HL Deb 02 December 1965 vol 270 cc1372-4

3.8 p.m.


My Lords, I beg leave to ask the Question which stands in my name on the Order Paper.

[The Question was as follows:

To ask Her Majesty's Government whether, with regard to the undeclared war in the Commonwealth between India and Pakistan, they will say what progress is being made towards implementation of the U.N. resolution requiring the referendum on the subject of Kashmir.]


My Lords, the United Nations Security Council, in its resolution of September 20, 1965, decided to consider, as soon as a cease-fire had been effected between India and Pakistan and their troops had been withdrawn to the positions held before August 5, 1965, what steps could be taken to assist towards a settlement of the political problem underlying the present conflict". The Security Council reaffirmed this decision in a further resolution of November 5, 1965.

In the view of Her Majesty's Government, the first priority is to secure a disengagement and withdrawal of the forces of both sides. Her Majesty's Government therefore welcomed the appointment last week by the United Nations Secretary-General, with the agreement of the Governments of India and Pakistan, of Brigadier General Tulio Marambio, Director of the Chilean War Academy, as his representative, as envisaged in the resolution of November 5, 1965, to meet with India and Pakistan representatives in the sub-continent in order to formulate an agreed plan and schedule for withdrawals within an agreed time limit. The Security Council is committed to consider the political differences between the Indian and Pakistan Governments as soon as withdrawals have taken place.


My Lords, I thank the noble Lord for the fullness of that reply. But since there are apparently over £200 million sterling loans outstanding, and since the Committee which is charged internationally with helping the economy of India has other commitments, could the noble Lord not give some indication—an indication which I did not get out of his reply—as to what instructions have been given to the United Kingdom representative in the United Nations to press for implementation of the United Nations' resolution? It would appear that that would have a material effect in assisting towards correcting the present situation.


My Lords, we support the United Nations' resolution, and the matter is before the United Nations Security Council. I think that at the moment we must leave it at that.


My Lords, is it not a fact that the Soviet Prime Minister has arranged to meet the leaders of Pakistan and India, with a view to trying to get a settlement of the political differences between the two sides? Is it therefore not better to leave it until that development takes place?

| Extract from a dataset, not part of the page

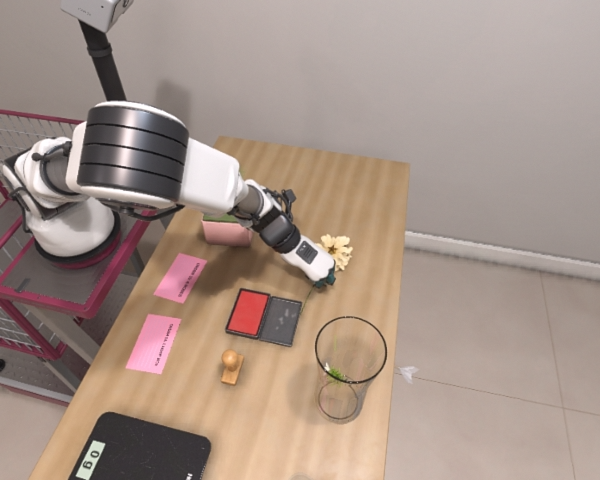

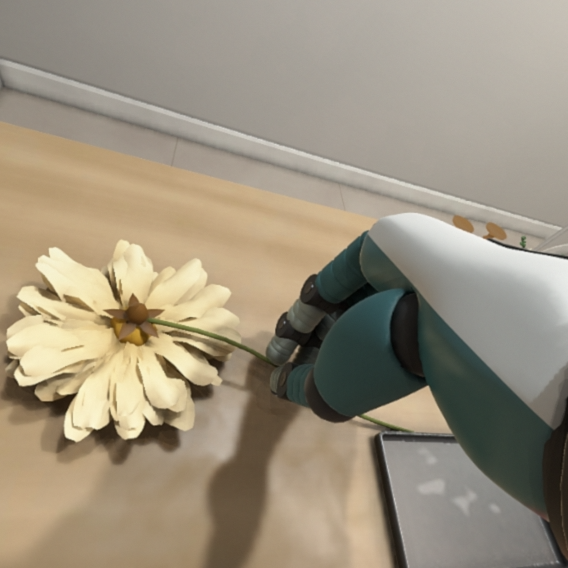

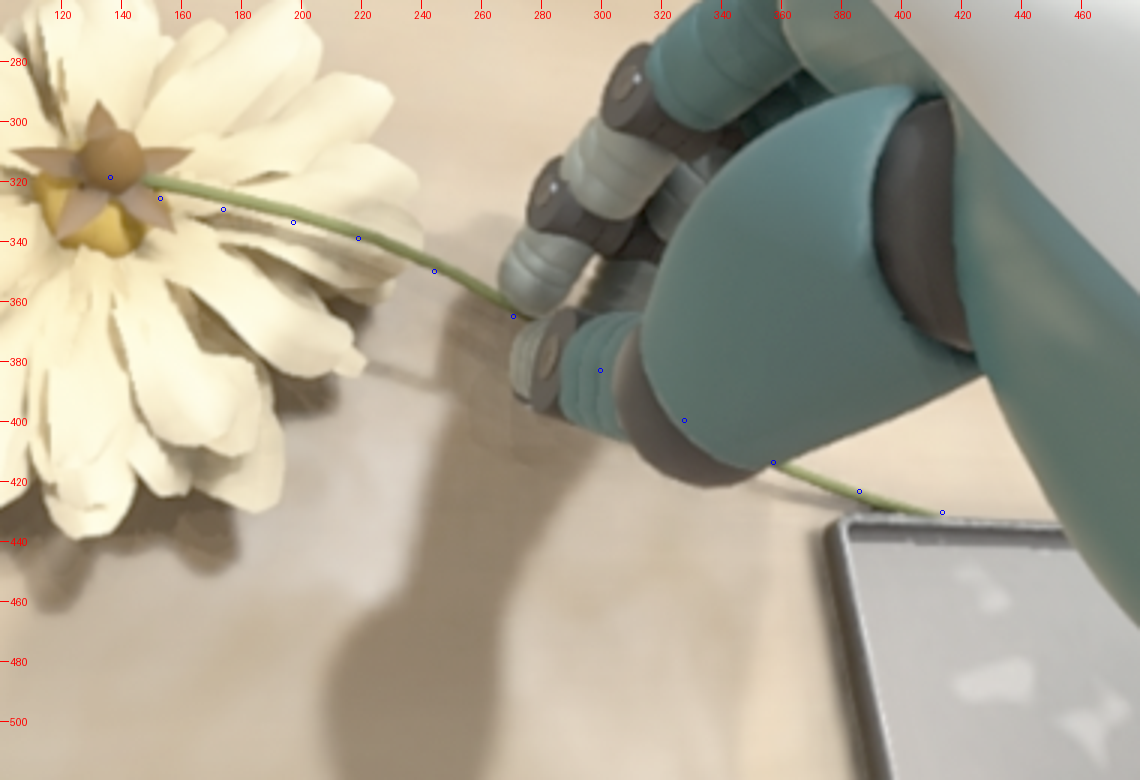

My Lords, my noble friend is quite right. There is to be this meeting in Tashkent; and, of course, if an agreement were reached there between the two Governments, Her Majesty's Government would warmly welcome this.


My Lords, while we all hope that the war between India and Pakistan will end, could my noble friend say whether, in view of the fact that for years there has been a cease-fire line at Muzaffarabad, in Kashmir, on the Pakistan side, and that a United Nations resolution was carried many years ago for a plebiscite in Kashmir, there can be any hope of a plebiscite in face of the answer of the Prime Minister of India that Kashmir is not an issue?


Yes, my Lords. Of course, we supported the proposals in the earlier resolution of the United Nations back in 1948, but there have been other events since then. As I said, the matter is now before the United Nations Security Council. There is, of course, the development to which my noble friend Lord Henderson referred, and I think we had best leave it at that for the time being.